To show ourselves off?
In conclusion, the same question could be put to who is going to build a personal web page.
My answer is:
to make others participate and to grow.
If it is true that the lack of circulation of ideas causes an inexorable impoverishment of our society, then it becomes a civic duty to be active in order to this would not happen.
By the way, these are the reasons why I ask you to full up the questionnaire....
All began when my wife and I decided to compose a sort of photographic book in a single copy, using the images that I collected in years of excursions in the mountains.
When we completed the selection and paging of the images, we asked ourselves if it were right to keep only for us the outcome of our labour or it were better to participate it to others, for example exhibiting the photos during our summer holidays.

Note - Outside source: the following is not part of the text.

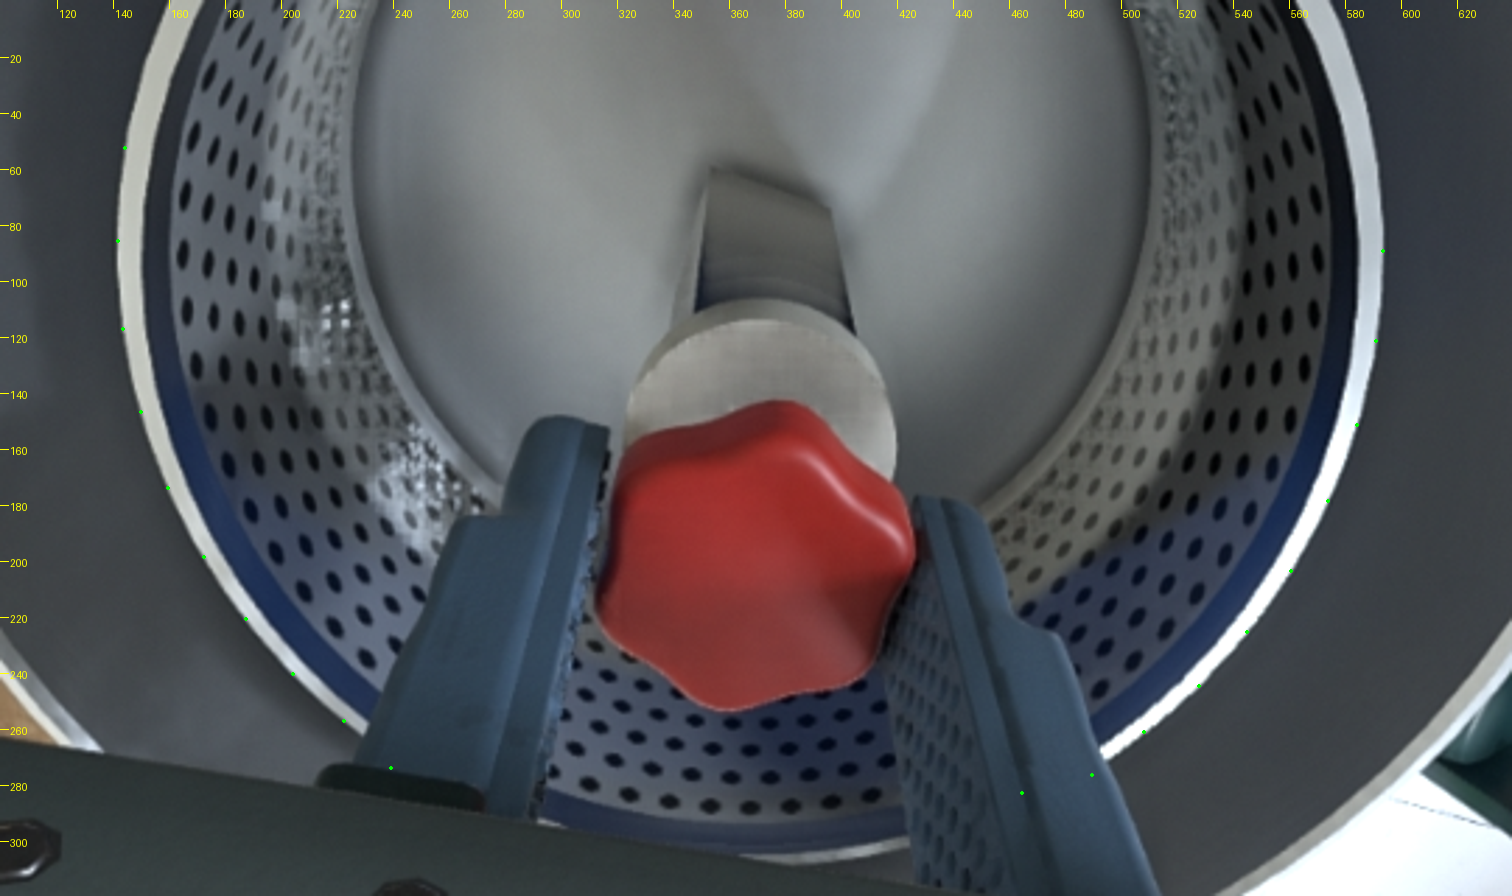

We advised with Gianna Zanchetta, painter and friend of my wife, which exhorted us to do it without delay; so, overcome the last perplexities, we began an adventure that was quite new for us.
The exhibitions
The images chosen for our book were about 140, large from 30x40 to 50x70 cm, too much for only one exhibition.
On 1997 I exhibited a first selection of 32 photographs at the Recreative Club of ENEL in Milan ("Notes of an hiker"), and then a second one of 76 images in San Vito di Cadore ("Tramping").

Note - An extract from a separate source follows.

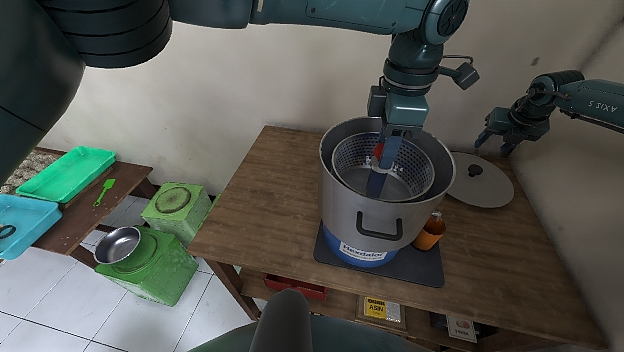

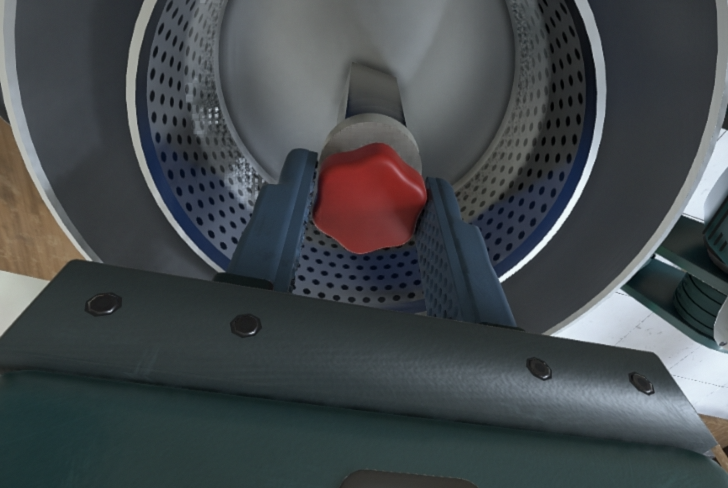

On the same summer, it ripened the idea of a new exhibition ("Allegro, adagio, allegro"), while I was devoting mainly to macrophotography. I exhibited these images the following year, again in San Vito and Milan.
After a pause of a year, only to be skilful in some techniques that I knew but I never practised, on 2000 here is ready "On the thread of a dream". These images have been exhibited on August in San Vito di Cadore and on October and January in Milan. Twenty images from the second part have been exhibited at the Affori library (MI) on January 2001, in an exhibit titled "From the computer to the salted paper".
In the meanwhile I have finished a collection of 30-40 B/W prints about 40x60 cm, which are waiting only to be exhibited. I have also begun a long and slow work for an exhibition on Venice, and I am also preparing a new collection of images devoted to the mountains. On 2001, a relatively quiet year, I exhibited some gum dichromate prints at the collective exhibition of the Rodolfo Namias Group in Vicenza.
The subjects
I have always been attracted from the nature, and so most of my pictures, taken especially in the mountains, reproduce landscapes and natural particulars. As regards flowers, I ever tried to classify them, by means of not only scientific books, but also asking to some friends of mine, more experts than me.
In particular, "Notes of an Hiker", "Tramping" and "Project for a book" contain an hundred of pictures of Dolomites; "Allegro, adagio, allegro" is almost interely devoted to alpine flora and naturalistic of Dolomites aspects, and at last "On the Thread of a Dream" avails of the particular mountain atmospheres to let ourselves enchanted read those images.
The places
Almost all the pictures taken in the mountains refer to Cadore (a geographic region in the Northwestern Italian Alps), a region that one can easily reach also by train.
In particular, the preferred area is that surrounding Cortina d'Ampezzo and San Vito di Cadore. In the images that I present you can meet the main Dolomitic groups (Antelao, Tofane, Cinque Torri, Cristallo, Sorapiss, Cadini di Misurina, Tre Cime di Lavaredo, Paterno, ecc.), also seen from less known angle-shots.
However, I have also a good archive of pictures of Venice Lagoon, mainly of its northern part, and, obviously, of Venice itself.
The techniques
For a long time, I use only slides that I print by myself.
I used a lot the 50 ISO Agfachrome Professional, till from it first incoming on the market, because it was possible to develop it also at home with a little of attention to the temperature (1/5 Celsius degree of tolerance). I use also Velvia and Provia, mostly for macro.
I gained a solid experience on B/W, and I like a lot the creative works in the darkroom.
Recently I began to discover the expressive potentials of the alternative (or "ancient") techniques and of the digital manipulation, that I like to use without twisting the original image content.
NOTE:
For reasons of amount of the available space, I have chosen not to offer the possibility of enlarging all the images.
Instead, I tried to show all the exhibitions as differently as possible, so avoiding that they look like a "collection of stamps".